(376au) Hydrophilic ZSM-5 Zeolite Membrane for Forward Osmosis

Forward osmosis (FO) is a promising membrane separation process in water treatment, osmotic membrane bioreactor, food processing and power generation. In these applications, FO has advantages with low energy consumption and less membrane fouling compared with reverse osmosis, nanofiltration and ultrafiltration. Although various types of polymeric membranes and mixed matrix membranes has been studied for FO operations, pure inorganic membranes for FO were rarely reported.

ZSM-5 is one of the most popular synthetic zeolite which is attracted attention as inorganic membrane material. ZSM-5, aluminum-containing MFI-type zeolite have been studied as membrane materials to separate water from alcohols and organic acids.　This type of zeolite possesses hydrophilicity and molecular sieving property. In this study, we demonstrated the potential of a hydrophilic ZSM-5 membrane for FO operations. This is the first report about ZSM-5 membrane for FO operations in our best knowledge.

ZSM-5 membrane was prepared on the outer surface of tubular a-alumina support (outer diameter, 10 mm; inner diameter, 7 mm; length, 30 mm; average pore size, 700 nm) by a secondary growth method. The support was seeded by using dip-coating method. The seeded support was set in a PTFE-lined autoclave with synthesis solution having the molar composition of Al₂O₃:240SiO₂:53.3Na₂O:8000H₂O, and then hydrothermal treatment was carried out at 453 K for 12 h under stationary condition. After the crystallization, obtained membrane was washed with boiling water for several hours and dried at 383 K overnight.

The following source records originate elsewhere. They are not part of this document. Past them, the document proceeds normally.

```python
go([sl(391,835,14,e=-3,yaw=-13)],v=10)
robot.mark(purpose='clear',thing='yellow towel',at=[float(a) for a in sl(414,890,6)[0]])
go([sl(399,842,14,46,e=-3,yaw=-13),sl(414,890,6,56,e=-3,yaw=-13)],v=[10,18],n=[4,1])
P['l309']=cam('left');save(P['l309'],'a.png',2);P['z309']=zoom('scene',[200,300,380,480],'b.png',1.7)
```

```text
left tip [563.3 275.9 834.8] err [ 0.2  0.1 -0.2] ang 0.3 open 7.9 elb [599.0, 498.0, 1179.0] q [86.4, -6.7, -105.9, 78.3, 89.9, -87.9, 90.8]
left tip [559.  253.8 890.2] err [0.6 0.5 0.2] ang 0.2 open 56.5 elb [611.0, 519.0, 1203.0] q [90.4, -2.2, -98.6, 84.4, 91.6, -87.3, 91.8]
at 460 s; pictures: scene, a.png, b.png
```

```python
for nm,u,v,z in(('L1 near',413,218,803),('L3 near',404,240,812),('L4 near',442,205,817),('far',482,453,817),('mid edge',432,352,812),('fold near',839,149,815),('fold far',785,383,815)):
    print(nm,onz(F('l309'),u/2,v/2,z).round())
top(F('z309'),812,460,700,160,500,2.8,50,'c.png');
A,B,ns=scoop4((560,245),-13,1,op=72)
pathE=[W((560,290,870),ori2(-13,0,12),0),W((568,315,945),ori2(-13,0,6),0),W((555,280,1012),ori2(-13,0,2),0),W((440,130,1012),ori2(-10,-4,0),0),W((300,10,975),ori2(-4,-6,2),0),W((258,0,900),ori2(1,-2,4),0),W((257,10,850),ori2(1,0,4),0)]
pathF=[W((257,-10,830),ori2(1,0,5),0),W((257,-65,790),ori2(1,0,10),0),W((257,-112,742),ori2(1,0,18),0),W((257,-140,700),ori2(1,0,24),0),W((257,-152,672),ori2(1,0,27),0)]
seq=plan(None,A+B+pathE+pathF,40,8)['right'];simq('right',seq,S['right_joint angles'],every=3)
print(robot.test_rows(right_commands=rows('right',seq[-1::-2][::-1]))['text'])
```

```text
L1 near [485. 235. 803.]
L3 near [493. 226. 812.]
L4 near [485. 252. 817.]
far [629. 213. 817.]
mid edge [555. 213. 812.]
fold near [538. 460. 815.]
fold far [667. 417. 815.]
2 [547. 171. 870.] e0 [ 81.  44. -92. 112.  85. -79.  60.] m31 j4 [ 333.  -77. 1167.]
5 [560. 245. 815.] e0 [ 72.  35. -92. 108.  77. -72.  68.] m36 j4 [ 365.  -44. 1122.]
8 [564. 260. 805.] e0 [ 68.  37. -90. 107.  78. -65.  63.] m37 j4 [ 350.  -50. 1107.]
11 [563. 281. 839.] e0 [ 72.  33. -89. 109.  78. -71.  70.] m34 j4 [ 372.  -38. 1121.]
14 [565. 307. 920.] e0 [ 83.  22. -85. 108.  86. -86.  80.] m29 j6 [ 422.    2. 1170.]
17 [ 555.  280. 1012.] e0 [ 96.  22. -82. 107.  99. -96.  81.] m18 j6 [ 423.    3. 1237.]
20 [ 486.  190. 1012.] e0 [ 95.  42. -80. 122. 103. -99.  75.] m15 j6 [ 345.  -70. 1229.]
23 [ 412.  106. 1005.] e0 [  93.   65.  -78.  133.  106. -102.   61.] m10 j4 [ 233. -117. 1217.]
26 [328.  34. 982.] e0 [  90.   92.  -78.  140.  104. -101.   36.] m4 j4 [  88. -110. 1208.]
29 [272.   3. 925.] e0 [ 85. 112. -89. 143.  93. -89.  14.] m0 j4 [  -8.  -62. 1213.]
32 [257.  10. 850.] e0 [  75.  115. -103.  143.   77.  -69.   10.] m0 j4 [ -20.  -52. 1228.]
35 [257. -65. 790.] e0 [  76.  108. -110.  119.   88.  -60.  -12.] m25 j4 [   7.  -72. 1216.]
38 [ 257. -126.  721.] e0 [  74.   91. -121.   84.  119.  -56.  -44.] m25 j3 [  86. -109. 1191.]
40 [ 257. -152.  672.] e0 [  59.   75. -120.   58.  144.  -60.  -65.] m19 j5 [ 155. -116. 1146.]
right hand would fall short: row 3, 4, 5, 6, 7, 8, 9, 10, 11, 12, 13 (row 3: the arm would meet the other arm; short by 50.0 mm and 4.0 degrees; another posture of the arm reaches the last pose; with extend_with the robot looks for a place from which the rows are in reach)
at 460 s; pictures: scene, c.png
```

FO performance of the ZEM-5 membrane was investigated as follows. NaCl aqueous solution and distilled water were used as the draw solution (DS) and the feed solution (FS), respectively. The DS and FS were fed to the outside and inside of the tubular ZSM-5 membrane. Each flow rate was adjusted to be 20 mL min^-1. The fluxes of water and salt were calculated based on the changes of the volume of DS and of Na concentration in FS.

Dependencies of the of water and salt fluxes on the NaCl concentration in DS were investigated. The water flux increased from 0.96 to 2.2 L m^-2 h^-1 with increasing NaCl concentration from 2.0 to 9.0 wt% at 313 K. In contrast, the salt flux was almost constant ca. 0.6 g m^-2 h^-1 despite increasing DS concentration. The salt flux was very low even in the case of using 9.0 wt% DS. In addition, the water flux increased with rising membrane temperature from 298 to 333 K, and the salt flux was almost constant despite changing temperature.

The FO performance under acidic condition was also investigated. pH value of DS was adjusted to be 4.0 by adding hydrochloric acid. As a result, the water and salt fluxes hardly changed under acidic condition compared with those obtained under neutral conditions, suggesting that the ZSM-5 membrane kept its performance under such acidic condition. Consequently, we found the possibility for FO operation with zeolite membrane for the first time.